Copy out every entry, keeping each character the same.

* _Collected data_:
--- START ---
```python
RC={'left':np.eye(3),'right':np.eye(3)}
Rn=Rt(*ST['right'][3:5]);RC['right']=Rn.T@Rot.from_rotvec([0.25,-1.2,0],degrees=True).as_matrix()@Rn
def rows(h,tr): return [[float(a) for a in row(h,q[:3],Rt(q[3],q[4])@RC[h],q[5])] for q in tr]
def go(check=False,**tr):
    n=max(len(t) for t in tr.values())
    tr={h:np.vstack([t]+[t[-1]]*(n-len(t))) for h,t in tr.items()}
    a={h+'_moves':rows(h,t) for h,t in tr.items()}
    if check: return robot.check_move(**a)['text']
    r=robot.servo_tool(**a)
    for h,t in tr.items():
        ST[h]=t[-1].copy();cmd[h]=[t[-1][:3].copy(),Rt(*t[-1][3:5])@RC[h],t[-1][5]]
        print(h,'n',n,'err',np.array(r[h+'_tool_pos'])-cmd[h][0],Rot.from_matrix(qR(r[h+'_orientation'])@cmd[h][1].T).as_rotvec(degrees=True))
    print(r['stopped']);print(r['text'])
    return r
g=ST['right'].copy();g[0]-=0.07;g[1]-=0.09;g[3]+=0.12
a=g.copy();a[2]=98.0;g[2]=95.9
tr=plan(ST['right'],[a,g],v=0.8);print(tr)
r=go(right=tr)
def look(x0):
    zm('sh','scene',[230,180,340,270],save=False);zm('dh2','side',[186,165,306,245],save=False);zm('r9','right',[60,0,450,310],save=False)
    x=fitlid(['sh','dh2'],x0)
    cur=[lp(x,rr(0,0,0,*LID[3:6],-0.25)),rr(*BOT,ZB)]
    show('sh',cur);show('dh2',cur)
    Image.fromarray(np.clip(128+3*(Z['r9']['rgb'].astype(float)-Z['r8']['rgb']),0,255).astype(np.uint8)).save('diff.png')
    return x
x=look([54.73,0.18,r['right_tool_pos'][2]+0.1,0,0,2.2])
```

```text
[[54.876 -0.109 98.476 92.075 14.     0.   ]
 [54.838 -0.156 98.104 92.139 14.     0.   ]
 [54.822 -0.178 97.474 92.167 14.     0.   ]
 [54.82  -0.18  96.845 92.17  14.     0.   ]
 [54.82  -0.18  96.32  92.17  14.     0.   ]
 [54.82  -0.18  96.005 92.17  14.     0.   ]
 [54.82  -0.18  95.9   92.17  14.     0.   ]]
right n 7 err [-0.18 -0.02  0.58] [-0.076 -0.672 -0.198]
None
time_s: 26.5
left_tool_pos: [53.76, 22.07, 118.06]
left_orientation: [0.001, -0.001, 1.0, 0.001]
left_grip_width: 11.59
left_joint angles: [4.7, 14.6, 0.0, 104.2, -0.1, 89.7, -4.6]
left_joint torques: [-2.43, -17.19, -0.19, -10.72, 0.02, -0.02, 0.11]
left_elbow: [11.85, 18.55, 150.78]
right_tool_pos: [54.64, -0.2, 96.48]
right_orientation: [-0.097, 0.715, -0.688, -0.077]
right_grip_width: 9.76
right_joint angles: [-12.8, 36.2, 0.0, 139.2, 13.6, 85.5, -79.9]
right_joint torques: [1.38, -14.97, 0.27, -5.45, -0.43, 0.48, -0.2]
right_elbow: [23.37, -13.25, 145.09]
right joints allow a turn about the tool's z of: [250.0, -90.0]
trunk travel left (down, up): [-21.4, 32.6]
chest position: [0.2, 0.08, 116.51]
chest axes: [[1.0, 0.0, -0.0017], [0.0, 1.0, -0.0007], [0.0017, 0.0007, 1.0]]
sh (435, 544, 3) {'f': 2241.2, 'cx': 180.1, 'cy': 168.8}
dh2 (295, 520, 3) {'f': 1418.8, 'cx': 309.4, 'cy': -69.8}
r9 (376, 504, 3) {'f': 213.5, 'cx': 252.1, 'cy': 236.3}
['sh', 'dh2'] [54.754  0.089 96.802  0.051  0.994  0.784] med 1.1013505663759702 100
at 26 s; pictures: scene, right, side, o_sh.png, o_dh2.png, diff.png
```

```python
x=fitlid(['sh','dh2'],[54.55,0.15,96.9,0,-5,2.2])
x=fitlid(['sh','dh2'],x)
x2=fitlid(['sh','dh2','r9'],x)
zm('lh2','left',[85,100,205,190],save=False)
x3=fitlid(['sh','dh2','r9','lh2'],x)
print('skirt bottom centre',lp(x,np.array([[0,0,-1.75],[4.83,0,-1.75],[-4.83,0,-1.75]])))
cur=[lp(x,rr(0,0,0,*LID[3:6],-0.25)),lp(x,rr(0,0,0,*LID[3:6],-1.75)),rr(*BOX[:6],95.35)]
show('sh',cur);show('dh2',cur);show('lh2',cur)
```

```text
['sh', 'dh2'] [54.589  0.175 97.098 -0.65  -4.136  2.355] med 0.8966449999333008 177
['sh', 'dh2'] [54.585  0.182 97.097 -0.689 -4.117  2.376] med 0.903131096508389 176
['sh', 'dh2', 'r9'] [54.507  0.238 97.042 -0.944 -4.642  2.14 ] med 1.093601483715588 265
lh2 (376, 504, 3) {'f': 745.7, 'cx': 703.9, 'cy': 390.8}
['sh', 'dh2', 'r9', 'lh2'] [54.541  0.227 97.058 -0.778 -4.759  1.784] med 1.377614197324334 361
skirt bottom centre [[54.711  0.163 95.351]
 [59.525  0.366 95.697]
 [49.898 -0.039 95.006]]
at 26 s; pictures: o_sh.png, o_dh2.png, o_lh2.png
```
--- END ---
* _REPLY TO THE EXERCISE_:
```python
RC={'left':np.eye(3),'right':np.eye(3)}
Rn=Rt(*ST['right'][3:5]);RC['right']=Rn.T@Rot.from_rotvec([0.25,-1.2,0],degrees=True).as_matrix()@Rn
def rows(h,tr): return [[float(a) for a in row(h,q[:3],Rt(q[3],q[4])@RC[h],q[5])] for q in tr]
def go(check=False,**tr):
    n=max(len(t) for t in tr.values())
    tr={h:np.vstack([t]+[t[-1]]*(n-len(t))) for h,t in tr.items()}
    a={h+'_moves':rows(h,t) for h,t in tr.items()}
    if check: return robot.check_move(**a)['text']
    r=robot.servo_tool(**a)
    for h,t in tr.items():
        ST[h]=t[-1].copy();cmd[h]=[t[-1][:3].copy(),Rt(*t[-1][3:5])@RC[h],t[-1][5]]
        print(h,'n',n,'err',np.array(r[h+'_tool_pos'])-cmd[h][0],Rot.from_matrix(qR(r[h+'_orientation'])@cmd[h][1].T).as_rotvec(degrees=True))
    print(r['stopped']);print(r['text'])
    return r
g=ST['right'].copy();g[0]-=0.07;g[1]-=0.09;g[3]+=0.12
a=g.copy();a[2]=98.0;g[2]=95.9
tr=plan(ST['right'],[a,g],v=0.8);print(tr)
r=go(right=tr)
def look(x0):
    zm('sh','scene',[230,180,340,270],save=False);zm('dh2','side',[186,165,306,245],save=False);zm('r9','right',[60,0,450,310],save=False)
    x=fitlid(['sh','dh2'],x0)
    cur=[lp(x,rr(0,0,0,*LID[3:6],-0.25)),rr(*BOT,ZB)]
    show('sh',cur);show('dh2',cur)
    Image.fromarray(np.clip(128+3*(Z['r9']['rgb'].astype(float)-Z['r8']['rgb']),0,255).astype(np.uint8)).save('diff.png')
    return x
x=look([54.73,0.18,r['right_tool_pos'][2]+0.1,0,0,2.2])
```

```text
[[54.876 -0.109 98.476 92.075 14.     0.   ]
 [54.838 -0.156 98.104 92.139 14.     0.   ]
 [54.822 -0.178 97.474 92.167 14.     0.   ]
 [54.82  -0.18  96.845 92.17  14.     0.   ]
 [54.82  -0.18  96.32  92.17  14.     0.   ]
 [54.82  -0.18  96.005 92.17  14.     0.   ]
 [54.82  -0.18  95.9   92.17  14.     0.   ]]
right n 7 err [-0.18 -0.02  0.58] [-0.076 -0.672 -0.198]
None
time_s: 26.5
left_tool_pos: [53.76, 22.07, 118.06]
left_orientation: [0.001, -0.001, 1.0, 0.001]
left_grip_width: 11.59
left_joint angles: [4.7, 14.6, 0.0, 104.2, -0.1, 89.7, -4.6]
left_joint torques: [-2.43, -17.19, -0.19, -10.72, 0.02, -0.02, 0.11]
left_elbow: [11.85, 18.55, 150.78]
right_tool_pos: [54.64, -0.2, 96.48]
right_orientation: [-0.097, 0.715, -0.688, -0.077]
right_grip_width: 9.76
right_joint angles: [-12.8, 36.2, 0.0, 139.2, 13.6, 85.5, -79.9]
right_joint torques: [1.38, -14.97, 0.27, -5.45, -0.43, 0.48, -0.2]
right_elbow: [23.37, -13.25, 145.09]
right joints allow a turn about the tool's z of: [250.0, -90.0]
trunk travel left (down, up): [-21.4, 32.6]
chest position: [0.2, 0.08, 116.51]
chest axes: [[1.0, 0.0, -0.0017], [0.0, 1.0, -0.0007], [0.0017, 0.0007, 1.0]]
sh (435, 544, 3) {'f': 2241.2, 'cx': 180.1, 'cy': 168.8}
dh2 (295, 520, 3) {'f': 1418.8, 'cx': 309.4, 'cy': -69.8}
r9 (376, 504, 3) {'f': 213.5, 'cx': 252.1, 'cy': 236.3}
['sh', 'dh2'] [54.754  0.089 96.802  0.051  0.994  0.784] med 1.1013505663759702 100
at 26 s; pictures: scene, right, side, o_sh.png, o_dh2.png, diff.png
```

```python
x=fitlid(['sh','dh2'],[54.55,0.15,96.9,0,-5,2.2])
x=fitlid(['sh','dh2'],x)
x2=fitlid(['sh','dh2','r9'],x)
zm('lh2','left',[85,100,205,190],save=False)
x3=fitlid(['sh','dh2','r9','lh2'],x)
print('skirt bottom centre',lp(x,np.array([[0,0,-1.75],[4.83,0,-1.75],[-4.83,0,-1.75]])))
cur=[lp(x,rr(0,0,0,*LID[3:6],-0.25)),lp(x,rr(0,0,0,*LID[3:6],-1.75)),rr(*BOX[:6],95.35)]
show('sh',cur);show('dh2',cur);show('lh2',cur)
```

```text
['sh', 'dh2'] [54.589  0.175 97.098 -0.65  -4.136  2.355] med 0.8966449999333008 177
['sh', 'dh2'] [54.585  0.182 97.097 -0.689 -4.117  2.376] med 0.903131096508389 176
['sh', 'dh2', 'r9'] [54.507  0.238 97.042 -0.944 -4.642  2.14 ] med 1.093601483715588 265
lh2 (376, 504, 3) {'f': 745.7, 'cx': 703.9, 'cy': 390.8}
['sh', 'dh2', 'r9', 'lh2'] [54.541  0.227 97.058 -0.778 -4.759  1.784] med 1.377614197324334 361
skirt bottom centre [[54.711  0.163 95.351]
 [59.525  0.366 95.697]
 [49.898 -0.039 95.006]]
at 26 s; pictures: o_sh.png, o_dh2.png, o_lh2.png
```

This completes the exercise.